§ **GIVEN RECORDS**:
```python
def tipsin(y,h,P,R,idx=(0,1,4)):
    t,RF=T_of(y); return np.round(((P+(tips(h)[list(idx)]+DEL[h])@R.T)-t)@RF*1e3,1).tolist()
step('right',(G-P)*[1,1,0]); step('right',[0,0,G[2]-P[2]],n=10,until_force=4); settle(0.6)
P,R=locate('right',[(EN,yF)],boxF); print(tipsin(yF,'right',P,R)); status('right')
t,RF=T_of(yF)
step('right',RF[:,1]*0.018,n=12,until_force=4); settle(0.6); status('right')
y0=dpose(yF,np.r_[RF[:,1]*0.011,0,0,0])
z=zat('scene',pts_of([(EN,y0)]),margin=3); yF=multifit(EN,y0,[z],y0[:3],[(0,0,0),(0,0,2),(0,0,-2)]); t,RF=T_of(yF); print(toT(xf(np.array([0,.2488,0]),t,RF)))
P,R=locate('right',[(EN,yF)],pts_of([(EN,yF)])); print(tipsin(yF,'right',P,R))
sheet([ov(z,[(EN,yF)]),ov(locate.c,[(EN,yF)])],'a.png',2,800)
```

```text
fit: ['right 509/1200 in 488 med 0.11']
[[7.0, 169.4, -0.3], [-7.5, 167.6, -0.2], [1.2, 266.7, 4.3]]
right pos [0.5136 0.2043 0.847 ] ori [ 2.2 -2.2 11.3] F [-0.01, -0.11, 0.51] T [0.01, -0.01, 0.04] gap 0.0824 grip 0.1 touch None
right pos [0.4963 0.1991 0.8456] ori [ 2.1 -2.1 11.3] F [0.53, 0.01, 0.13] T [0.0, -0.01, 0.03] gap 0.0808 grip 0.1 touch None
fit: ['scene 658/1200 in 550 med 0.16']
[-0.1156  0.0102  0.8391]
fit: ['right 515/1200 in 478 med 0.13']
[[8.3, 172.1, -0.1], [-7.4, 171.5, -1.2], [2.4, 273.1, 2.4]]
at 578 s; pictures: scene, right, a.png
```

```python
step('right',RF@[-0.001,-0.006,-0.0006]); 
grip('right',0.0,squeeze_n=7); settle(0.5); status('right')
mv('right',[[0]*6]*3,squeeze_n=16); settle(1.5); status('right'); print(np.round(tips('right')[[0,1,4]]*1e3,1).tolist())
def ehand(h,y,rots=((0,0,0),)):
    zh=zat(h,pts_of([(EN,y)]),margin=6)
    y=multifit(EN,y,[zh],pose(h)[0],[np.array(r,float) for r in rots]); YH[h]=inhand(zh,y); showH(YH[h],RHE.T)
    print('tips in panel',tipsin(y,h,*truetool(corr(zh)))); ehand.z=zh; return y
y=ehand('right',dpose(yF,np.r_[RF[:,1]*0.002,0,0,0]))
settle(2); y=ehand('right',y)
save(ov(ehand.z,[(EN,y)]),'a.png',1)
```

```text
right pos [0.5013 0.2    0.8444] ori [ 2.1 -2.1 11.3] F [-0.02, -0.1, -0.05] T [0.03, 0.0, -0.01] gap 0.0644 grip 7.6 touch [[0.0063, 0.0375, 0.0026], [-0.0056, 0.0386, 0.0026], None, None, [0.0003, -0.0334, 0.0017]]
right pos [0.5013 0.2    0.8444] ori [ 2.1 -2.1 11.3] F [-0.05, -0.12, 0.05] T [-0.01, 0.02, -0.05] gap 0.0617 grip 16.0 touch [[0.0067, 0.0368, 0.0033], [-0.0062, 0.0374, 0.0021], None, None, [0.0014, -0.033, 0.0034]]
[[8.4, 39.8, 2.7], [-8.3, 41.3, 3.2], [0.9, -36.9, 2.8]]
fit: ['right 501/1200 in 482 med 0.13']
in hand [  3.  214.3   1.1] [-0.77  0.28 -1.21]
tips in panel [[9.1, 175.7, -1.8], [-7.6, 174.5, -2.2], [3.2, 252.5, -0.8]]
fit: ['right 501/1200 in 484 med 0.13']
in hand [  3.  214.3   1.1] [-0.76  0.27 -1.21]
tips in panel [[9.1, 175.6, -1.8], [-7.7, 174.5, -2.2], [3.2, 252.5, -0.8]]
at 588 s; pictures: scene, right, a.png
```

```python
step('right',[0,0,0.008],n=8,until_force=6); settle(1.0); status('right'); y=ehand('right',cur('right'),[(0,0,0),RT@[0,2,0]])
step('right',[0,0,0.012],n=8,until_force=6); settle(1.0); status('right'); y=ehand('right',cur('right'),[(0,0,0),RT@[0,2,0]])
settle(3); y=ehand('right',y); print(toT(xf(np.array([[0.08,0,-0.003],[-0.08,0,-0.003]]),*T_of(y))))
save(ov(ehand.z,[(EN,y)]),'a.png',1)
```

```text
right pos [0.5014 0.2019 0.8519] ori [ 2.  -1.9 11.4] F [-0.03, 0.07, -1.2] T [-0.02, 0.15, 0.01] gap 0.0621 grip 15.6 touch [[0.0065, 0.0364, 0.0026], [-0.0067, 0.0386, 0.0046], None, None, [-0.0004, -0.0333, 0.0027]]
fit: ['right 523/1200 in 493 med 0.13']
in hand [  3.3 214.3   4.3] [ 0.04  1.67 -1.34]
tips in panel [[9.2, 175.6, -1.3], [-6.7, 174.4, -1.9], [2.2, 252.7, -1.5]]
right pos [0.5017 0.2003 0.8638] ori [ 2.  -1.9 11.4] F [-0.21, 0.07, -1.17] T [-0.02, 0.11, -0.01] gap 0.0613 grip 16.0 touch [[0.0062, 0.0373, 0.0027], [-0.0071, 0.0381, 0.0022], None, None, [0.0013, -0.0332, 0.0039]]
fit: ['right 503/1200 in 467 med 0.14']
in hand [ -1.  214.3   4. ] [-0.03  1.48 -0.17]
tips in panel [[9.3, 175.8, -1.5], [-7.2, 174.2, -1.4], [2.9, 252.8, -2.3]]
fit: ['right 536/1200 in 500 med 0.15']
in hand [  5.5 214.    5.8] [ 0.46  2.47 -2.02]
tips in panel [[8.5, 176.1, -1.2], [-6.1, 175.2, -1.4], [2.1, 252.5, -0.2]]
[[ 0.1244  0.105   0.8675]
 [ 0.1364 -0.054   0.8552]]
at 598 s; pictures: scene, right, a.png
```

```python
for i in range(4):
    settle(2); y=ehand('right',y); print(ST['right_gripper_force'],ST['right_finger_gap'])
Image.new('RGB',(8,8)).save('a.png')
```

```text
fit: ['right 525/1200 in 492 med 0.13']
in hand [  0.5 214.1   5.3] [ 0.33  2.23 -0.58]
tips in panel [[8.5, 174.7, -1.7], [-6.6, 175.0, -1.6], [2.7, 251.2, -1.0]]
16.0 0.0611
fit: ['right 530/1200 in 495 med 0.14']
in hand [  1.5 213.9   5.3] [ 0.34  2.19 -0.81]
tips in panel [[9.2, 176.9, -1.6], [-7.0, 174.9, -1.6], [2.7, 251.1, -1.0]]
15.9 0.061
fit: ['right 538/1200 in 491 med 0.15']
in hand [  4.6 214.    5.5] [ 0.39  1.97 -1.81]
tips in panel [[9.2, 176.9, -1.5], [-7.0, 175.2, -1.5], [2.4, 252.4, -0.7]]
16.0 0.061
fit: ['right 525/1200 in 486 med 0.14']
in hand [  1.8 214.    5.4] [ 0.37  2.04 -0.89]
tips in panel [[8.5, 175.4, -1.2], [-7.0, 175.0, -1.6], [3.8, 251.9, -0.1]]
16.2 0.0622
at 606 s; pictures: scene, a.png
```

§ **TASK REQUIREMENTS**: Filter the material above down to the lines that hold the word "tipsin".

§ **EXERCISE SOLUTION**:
def tipsin(y,h,P,R,idx=(0,1,4)):
P,R=locate('right',[(EN,yF)],boxF); print(tipsin(yF,'right',P,R)); status('right')
P,R=locate('right',[(EN,yF)],pts_of([(EN,yF)])); print(tipsin(yF,'right',P,R))
    print('tips in panel',tipsin(y,h,*truetool(corr(zh)))); ehand.z=zh; return y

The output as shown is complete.